“He has told you, O mortal, what is good; and what does the LORD require of you but to do justice, and to love kindness, and to walk humbly with your God?” -Micah 6:8
The unofficial theme for the past month, the word that God keeps seeming to put in front of our community, in our minds and hearts, in our conversations, has been kindness. I think of kindness as love with hands and feet – the visible and tangible outpouring of love. But I have also found it to be a helpful way to grow love when love is difficult. Because kindness is an action, it is also a choice. We may not always be in circumstances that make us happy. We may not always feel a warmth of love toward someone.
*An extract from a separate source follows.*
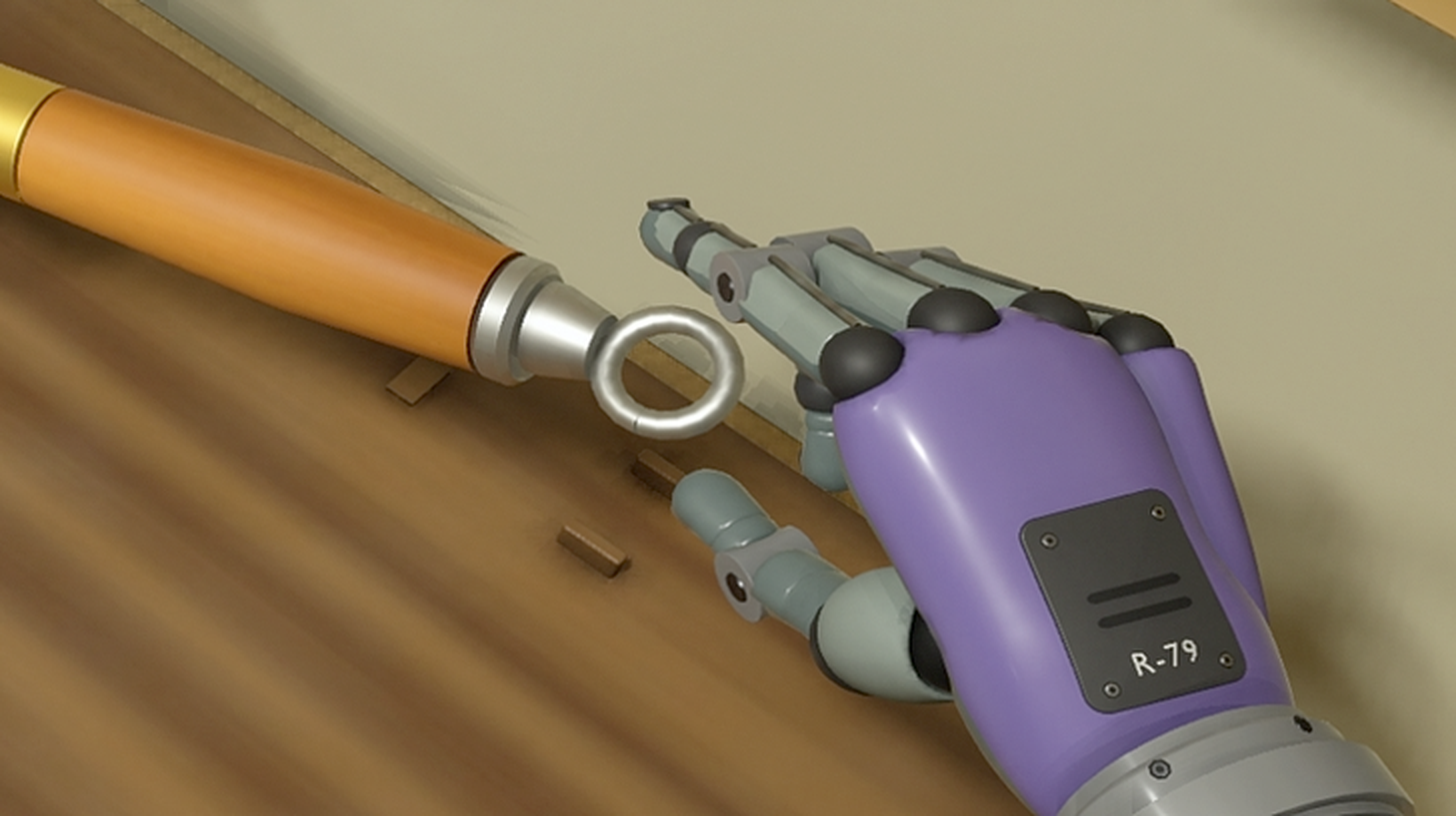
But we can always find ways to act in kindness. In my own life, when I choose to act with kindness, I find myself learning to love the recipient of my kindness. This is true when I am kind to myself, too.
Kindness is everywhere in the Bible. “Chesed” is the Old Testament Hebrew word translated “lovingkindness.” It is most often describing God’s covenant kindness to us, but that kindness is to spill over into our actions with each other and even with strangers. In the New Testament “agape” is a Greek word that includes this concept – this “love with hands and feet.” Kindness is one of seven fruits of the Holy Spirit, one of the qualities that will radiate from those who love the Lord (Galatians 5). Colossians says to “clothe ourselves” with kindness – to wear it every day as our faithful fashion statement. Even beyond Christianity, every world religion has kindness as a central concept.
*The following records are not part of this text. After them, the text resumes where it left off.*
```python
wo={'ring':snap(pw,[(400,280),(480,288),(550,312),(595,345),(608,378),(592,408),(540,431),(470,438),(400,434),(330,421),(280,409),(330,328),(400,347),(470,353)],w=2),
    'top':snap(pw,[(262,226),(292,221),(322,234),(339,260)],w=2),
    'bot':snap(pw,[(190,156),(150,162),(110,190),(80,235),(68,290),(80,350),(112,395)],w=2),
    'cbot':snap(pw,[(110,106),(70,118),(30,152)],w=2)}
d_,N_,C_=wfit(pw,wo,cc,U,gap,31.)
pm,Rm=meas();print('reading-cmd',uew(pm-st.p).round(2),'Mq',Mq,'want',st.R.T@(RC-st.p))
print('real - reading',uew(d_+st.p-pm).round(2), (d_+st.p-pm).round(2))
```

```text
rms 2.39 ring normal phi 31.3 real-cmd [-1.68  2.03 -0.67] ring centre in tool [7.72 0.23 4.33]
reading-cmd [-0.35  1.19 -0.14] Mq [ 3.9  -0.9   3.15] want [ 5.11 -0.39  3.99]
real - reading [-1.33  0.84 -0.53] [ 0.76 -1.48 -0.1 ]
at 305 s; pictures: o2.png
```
Where does kindness come from? Most importantly, kindness comes from an awareness of God’s kindness to us, a cup of blessing that fills to the brim and spills over into our interactions. Kindness is also a moment-by-moment choice. I am a firm believer that kindness can also be a way of harnessing suffering. We all have suffering in our lives, and we can choose to let that suffering close us down and make us bitter. Or we can choose to let that suffering open us and connect us to others – make us gentle and tender, understanding and compassionate. Suffering transformed can become kindness.
My prayer for us this month is that God will reveal his lovingkindness in our lives, fill our cup to overflowing, and show us ways to transform suffering into kindness, that Gods kindness might flow into all the world.